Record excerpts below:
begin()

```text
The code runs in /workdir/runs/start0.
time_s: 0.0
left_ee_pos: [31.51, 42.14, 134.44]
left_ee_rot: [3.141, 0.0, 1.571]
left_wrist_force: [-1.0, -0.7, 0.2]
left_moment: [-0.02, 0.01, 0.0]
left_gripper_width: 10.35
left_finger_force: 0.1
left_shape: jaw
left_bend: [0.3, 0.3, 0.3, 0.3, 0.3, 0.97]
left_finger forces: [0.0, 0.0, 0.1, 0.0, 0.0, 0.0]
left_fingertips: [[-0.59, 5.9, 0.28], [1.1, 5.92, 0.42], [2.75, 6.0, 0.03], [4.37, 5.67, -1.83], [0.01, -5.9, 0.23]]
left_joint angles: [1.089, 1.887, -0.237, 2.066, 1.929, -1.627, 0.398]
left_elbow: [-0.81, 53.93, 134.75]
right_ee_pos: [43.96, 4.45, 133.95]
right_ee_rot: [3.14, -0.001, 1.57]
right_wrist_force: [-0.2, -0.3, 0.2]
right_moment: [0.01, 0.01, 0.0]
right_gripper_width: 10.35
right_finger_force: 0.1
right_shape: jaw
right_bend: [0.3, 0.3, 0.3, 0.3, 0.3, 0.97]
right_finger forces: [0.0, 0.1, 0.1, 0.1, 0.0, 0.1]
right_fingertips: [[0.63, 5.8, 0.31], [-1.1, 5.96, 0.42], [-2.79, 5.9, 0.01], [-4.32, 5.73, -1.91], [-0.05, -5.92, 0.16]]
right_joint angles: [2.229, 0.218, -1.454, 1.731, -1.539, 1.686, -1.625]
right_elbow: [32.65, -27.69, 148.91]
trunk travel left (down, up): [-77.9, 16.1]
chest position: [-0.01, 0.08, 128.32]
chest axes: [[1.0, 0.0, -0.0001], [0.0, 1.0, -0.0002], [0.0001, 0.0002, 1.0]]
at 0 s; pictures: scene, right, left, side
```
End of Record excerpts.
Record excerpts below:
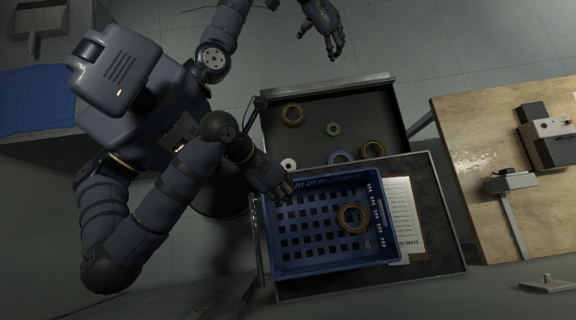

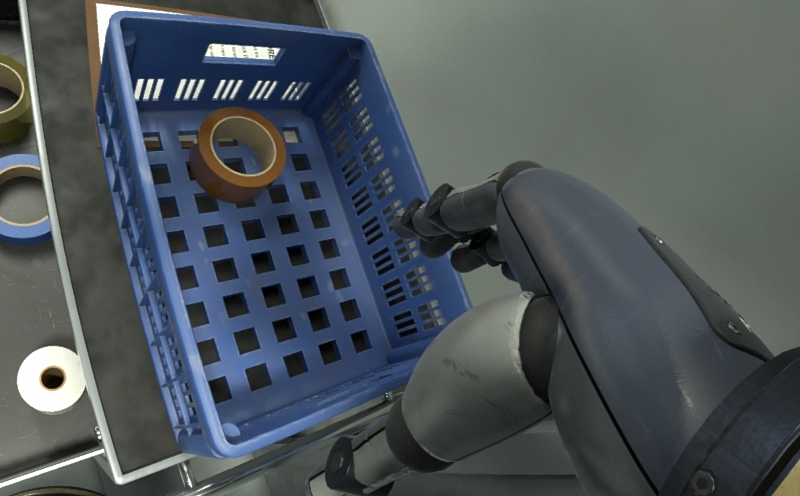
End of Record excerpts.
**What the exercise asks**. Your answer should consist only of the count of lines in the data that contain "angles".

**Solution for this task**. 2